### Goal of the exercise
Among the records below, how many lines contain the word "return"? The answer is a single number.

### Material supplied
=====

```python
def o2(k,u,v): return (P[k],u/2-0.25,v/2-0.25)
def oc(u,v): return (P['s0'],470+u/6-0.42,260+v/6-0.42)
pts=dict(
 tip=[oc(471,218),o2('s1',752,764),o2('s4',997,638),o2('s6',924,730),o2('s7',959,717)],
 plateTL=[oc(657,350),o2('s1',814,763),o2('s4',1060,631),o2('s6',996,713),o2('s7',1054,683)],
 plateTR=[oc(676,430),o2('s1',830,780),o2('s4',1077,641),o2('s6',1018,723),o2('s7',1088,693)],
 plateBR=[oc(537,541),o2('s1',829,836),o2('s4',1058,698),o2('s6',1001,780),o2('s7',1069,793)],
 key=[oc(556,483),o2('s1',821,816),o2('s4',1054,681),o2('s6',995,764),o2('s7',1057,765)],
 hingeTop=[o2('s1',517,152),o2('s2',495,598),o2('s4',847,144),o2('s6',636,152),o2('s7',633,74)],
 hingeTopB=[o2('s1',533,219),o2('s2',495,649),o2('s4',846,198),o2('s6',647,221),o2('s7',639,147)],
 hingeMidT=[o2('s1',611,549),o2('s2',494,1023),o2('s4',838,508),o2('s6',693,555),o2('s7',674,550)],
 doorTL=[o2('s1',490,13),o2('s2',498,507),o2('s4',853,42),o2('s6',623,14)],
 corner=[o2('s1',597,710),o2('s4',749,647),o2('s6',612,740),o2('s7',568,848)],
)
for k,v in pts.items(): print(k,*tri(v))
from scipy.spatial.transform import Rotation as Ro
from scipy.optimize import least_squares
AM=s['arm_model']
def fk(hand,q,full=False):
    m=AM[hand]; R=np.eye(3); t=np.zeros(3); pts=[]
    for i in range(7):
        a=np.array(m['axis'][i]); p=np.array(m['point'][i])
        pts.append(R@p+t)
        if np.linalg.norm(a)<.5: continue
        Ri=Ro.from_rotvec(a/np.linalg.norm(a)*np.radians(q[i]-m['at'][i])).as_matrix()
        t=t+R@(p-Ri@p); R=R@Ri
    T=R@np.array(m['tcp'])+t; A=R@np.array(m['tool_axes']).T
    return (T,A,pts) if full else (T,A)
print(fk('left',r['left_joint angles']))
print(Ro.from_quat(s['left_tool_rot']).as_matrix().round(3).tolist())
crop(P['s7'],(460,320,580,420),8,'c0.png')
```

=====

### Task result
3